At 16:06 on 29-10-2007, TidBITS Editors wrote:
> When you choose something from the Help menu in any application,
> what opens is no longer the Help Viewer application. It's an orphan
> window that floats over, and blocks your view of, everything else
> on the screen.

Though I have yet to upgrade to Leopard, like a previous poster I
actually think this is a good thing. Using Microsoft Office's help
always makes me wish that Apple's standard help viewer would float
instead of being a separate application. A floating window is better
precisely because I tend to look something up in help and want to
follow along in the application. It's far preferable for me not to
constantly switch between apps but to work in the app and still have
the instructions floating on screen. I actually think that it's only
on huge three-screen setups that the separate help viewer app is
useful, because then you can position it so it's still visible when
in the actual application.

> I've already started to make plans for writing my own alternative
> help application that will act like an ordinary application.
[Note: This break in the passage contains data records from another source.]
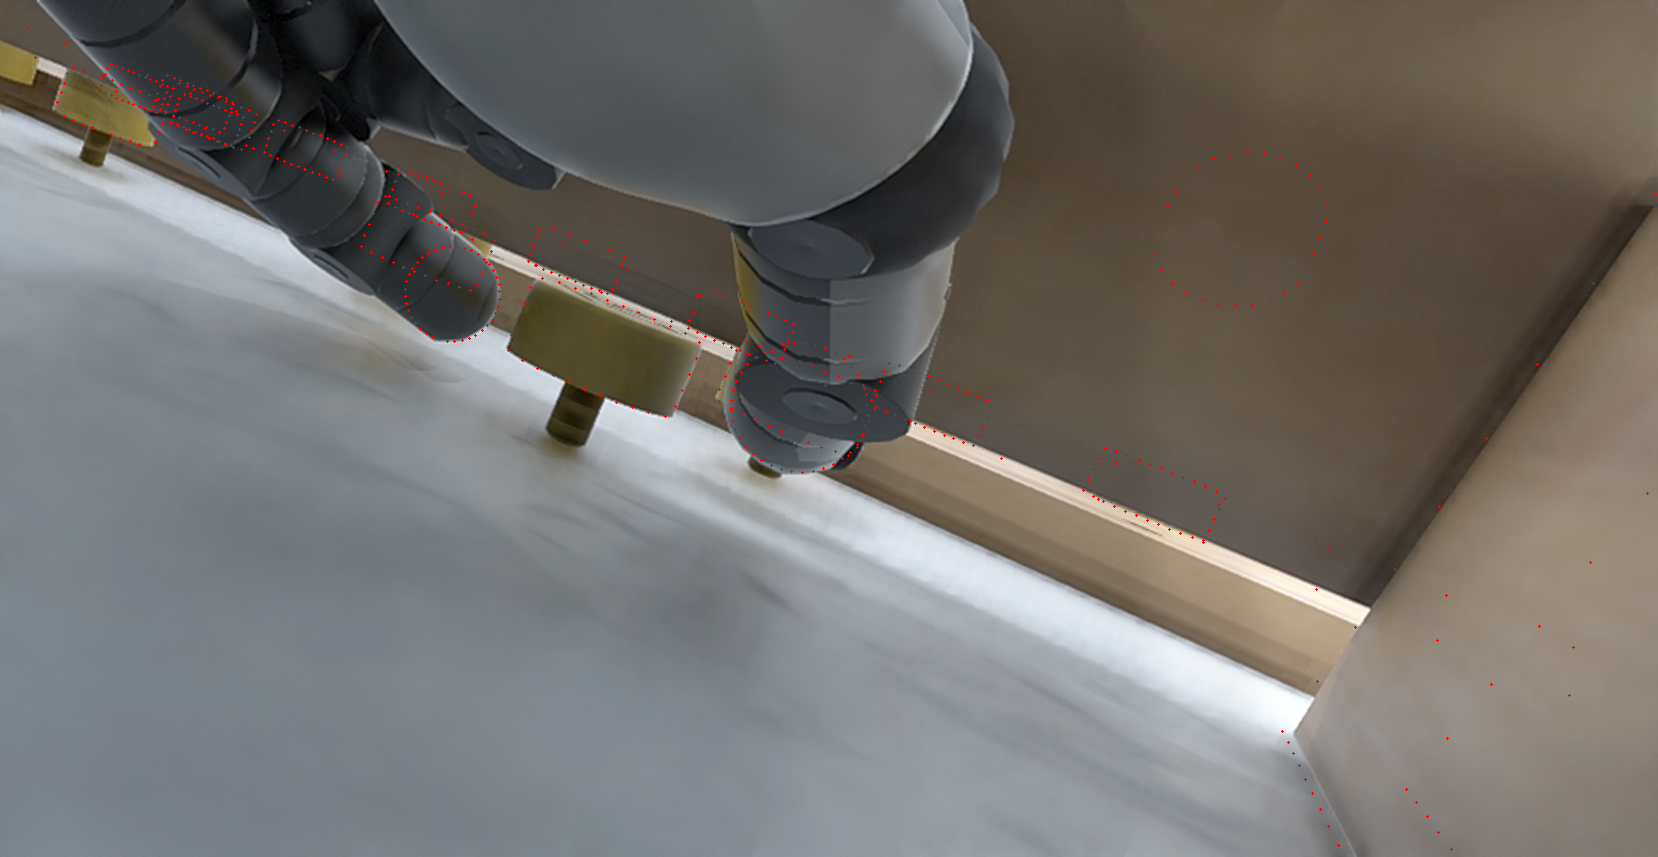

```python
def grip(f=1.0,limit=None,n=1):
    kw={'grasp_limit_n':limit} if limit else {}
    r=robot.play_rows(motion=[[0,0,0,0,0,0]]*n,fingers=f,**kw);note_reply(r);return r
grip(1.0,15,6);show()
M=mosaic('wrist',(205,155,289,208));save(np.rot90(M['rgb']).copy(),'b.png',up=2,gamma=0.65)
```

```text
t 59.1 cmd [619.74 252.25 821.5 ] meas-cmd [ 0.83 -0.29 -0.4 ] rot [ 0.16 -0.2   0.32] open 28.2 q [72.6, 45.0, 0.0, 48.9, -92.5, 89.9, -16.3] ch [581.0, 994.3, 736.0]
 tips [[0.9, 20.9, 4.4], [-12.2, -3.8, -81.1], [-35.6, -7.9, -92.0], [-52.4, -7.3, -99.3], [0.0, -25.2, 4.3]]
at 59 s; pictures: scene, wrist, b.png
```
That will be great for those who prefer a separate application, but I
hope any software using this alternative help application only makes
it optional!

> Some of us even make a living out of running a Classic application,
> as I do with FrameMaker.

Whereby "us" you are presumably including Apple's documentation
division. Look at the info for Leopard PDFs (such as "Mac OS X Server
10.5 Getting Started") and you'll see that they are created by
FrameMaker 6.0. I think it's funny that there is obviously a large
department in Apple equipped with 'old' (PPC) computers and unable to
run Leopard, because they need FrameMaker to turn out all of Apple's
documentation (including the documentation for Pages). How long can
this last?! I would have thought that internal use alone would have
been enough of a reason to include Classic in 10.5.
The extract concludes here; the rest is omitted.